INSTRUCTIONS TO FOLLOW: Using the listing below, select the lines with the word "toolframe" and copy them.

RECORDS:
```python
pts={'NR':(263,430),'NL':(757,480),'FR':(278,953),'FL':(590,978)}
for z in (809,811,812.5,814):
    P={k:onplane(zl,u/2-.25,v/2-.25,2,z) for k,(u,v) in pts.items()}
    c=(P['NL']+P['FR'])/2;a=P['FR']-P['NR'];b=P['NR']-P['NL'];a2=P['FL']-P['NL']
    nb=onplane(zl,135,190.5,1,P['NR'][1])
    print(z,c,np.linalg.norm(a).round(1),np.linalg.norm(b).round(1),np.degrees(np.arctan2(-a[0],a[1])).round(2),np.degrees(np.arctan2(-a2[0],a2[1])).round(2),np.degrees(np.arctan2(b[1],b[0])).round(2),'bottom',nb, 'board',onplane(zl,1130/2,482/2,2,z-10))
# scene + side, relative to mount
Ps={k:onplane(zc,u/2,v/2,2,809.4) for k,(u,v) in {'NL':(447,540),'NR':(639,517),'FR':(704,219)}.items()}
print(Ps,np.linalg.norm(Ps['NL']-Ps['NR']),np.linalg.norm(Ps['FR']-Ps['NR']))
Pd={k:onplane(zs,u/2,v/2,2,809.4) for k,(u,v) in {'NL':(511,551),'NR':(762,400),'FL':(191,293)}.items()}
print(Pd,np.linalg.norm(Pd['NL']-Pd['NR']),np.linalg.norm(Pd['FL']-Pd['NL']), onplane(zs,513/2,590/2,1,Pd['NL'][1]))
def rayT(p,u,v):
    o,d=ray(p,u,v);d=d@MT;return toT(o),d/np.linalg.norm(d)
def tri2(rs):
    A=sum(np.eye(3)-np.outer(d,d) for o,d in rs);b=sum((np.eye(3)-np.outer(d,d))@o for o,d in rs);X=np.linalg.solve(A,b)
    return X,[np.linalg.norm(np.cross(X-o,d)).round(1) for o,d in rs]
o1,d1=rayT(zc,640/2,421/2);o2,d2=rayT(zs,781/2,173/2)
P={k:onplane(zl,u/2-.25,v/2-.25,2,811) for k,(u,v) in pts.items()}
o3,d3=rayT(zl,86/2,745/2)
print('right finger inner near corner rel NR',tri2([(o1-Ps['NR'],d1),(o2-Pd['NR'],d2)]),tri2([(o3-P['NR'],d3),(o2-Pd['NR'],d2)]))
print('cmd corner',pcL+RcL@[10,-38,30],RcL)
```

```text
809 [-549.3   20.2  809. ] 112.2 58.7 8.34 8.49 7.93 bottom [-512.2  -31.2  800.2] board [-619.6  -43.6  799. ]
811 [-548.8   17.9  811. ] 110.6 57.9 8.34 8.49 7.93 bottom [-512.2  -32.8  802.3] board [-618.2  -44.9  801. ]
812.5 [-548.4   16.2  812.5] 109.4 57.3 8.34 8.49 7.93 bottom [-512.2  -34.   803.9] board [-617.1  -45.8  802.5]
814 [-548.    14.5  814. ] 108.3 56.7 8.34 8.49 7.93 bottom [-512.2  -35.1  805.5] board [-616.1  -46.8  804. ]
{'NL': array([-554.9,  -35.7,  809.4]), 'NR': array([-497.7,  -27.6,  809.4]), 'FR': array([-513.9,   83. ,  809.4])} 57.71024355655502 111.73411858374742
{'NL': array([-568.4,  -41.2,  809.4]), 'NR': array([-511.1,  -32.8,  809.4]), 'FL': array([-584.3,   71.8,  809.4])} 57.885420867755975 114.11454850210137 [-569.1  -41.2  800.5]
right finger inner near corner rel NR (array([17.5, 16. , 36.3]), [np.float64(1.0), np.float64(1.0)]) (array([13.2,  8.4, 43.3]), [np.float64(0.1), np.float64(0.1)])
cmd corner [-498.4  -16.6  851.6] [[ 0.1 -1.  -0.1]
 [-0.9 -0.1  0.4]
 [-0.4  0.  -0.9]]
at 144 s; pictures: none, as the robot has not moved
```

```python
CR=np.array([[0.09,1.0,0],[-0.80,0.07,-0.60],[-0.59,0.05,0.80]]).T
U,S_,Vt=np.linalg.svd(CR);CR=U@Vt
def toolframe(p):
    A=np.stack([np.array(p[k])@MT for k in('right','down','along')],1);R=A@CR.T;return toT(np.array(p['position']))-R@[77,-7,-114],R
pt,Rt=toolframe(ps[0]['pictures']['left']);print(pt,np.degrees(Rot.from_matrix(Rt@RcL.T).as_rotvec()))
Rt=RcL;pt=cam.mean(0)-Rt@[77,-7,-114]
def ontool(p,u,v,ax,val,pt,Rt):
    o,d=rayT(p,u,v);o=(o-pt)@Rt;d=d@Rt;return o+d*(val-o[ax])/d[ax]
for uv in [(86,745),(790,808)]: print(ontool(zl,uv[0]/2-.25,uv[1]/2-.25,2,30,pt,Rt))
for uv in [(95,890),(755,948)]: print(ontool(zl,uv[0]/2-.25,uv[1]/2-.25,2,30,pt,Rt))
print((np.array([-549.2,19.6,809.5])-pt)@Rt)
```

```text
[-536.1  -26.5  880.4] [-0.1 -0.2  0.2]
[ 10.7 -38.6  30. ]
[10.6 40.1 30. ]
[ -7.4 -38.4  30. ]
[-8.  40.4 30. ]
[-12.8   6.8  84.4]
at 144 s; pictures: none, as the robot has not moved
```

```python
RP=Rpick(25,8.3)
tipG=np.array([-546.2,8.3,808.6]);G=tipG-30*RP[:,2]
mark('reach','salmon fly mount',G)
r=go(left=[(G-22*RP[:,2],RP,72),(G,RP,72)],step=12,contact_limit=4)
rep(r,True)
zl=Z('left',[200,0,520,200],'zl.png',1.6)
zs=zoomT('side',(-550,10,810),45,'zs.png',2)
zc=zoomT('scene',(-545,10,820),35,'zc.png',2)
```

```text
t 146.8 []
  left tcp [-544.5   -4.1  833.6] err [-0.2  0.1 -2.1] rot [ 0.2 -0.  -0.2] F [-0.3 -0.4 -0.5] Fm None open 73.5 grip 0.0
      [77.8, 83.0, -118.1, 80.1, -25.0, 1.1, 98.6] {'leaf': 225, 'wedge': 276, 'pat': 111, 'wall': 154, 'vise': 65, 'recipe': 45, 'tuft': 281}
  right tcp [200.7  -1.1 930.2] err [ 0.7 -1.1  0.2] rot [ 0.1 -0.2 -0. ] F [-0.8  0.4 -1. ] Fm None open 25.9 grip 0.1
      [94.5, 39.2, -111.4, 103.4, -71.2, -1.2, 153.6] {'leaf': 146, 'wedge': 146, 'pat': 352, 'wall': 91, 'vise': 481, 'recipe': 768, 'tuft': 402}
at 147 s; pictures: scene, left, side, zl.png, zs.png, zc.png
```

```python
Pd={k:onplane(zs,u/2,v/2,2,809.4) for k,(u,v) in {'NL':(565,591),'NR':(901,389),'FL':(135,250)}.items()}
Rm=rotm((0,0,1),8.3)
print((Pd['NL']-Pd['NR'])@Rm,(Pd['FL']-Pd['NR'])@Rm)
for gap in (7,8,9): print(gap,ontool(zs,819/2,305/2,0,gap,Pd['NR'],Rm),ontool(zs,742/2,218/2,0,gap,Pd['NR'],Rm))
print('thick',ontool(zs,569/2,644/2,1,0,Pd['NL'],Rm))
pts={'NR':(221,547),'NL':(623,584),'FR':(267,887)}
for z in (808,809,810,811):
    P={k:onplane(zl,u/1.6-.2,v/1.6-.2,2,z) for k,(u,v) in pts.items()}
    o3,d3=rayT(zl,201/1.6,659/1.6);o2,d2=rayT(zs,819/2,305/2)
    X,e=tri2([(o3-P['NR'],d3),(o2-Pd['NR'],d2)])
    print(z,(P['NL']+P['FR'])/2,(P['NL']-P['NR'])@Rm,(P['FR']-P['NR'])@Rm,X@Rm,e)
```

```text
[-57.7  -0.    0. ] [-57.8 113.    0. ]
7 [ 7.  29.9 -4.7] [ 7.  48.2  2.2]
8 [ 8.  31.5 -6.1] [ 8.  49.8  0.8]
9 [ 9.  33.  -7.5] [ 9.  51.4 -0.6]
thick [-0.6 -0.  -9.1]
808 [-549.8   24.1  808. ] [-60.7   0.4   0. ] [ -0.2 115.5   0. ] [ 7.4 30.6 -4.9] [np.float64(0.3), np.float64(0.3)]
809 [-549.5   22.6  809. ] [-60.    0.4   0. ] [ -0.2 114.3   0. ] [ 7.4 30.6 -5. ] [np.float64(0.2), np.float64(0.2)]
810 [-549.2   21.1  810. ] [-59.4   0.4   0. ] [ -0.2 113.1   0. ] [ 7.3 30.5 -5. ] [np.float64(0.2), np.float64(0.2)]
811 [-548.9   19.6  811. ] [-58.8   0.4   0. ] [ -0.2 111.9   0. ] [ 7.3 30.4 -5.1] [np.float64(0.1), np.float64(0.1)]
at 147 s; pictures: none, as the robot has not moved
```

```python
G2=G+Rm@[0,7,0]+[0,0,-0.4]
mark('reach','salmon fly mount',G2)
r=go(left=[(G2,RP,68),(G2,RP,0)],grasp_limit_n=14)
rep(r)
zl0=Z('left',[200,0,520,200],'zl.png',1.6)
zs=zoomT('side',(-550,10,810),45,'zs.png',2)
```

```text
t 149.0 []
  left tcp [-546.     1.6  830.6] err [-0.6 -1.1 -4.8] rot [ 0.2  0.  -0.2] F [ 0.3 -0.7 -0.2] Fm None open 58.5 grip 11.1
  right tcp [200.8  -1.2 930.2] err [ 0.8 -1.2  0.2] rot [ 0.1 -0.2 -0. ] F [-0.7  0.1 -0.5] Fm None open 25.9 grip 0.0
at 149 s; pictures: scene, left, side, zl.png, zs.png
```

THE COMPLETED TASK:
def toolframe(p):
pt,Rt=toolframe(ps[0]['pictures']['left']);print(pt,np.degrees(Rot.from_matrix(Rt@RcL.T).as_rotvec()))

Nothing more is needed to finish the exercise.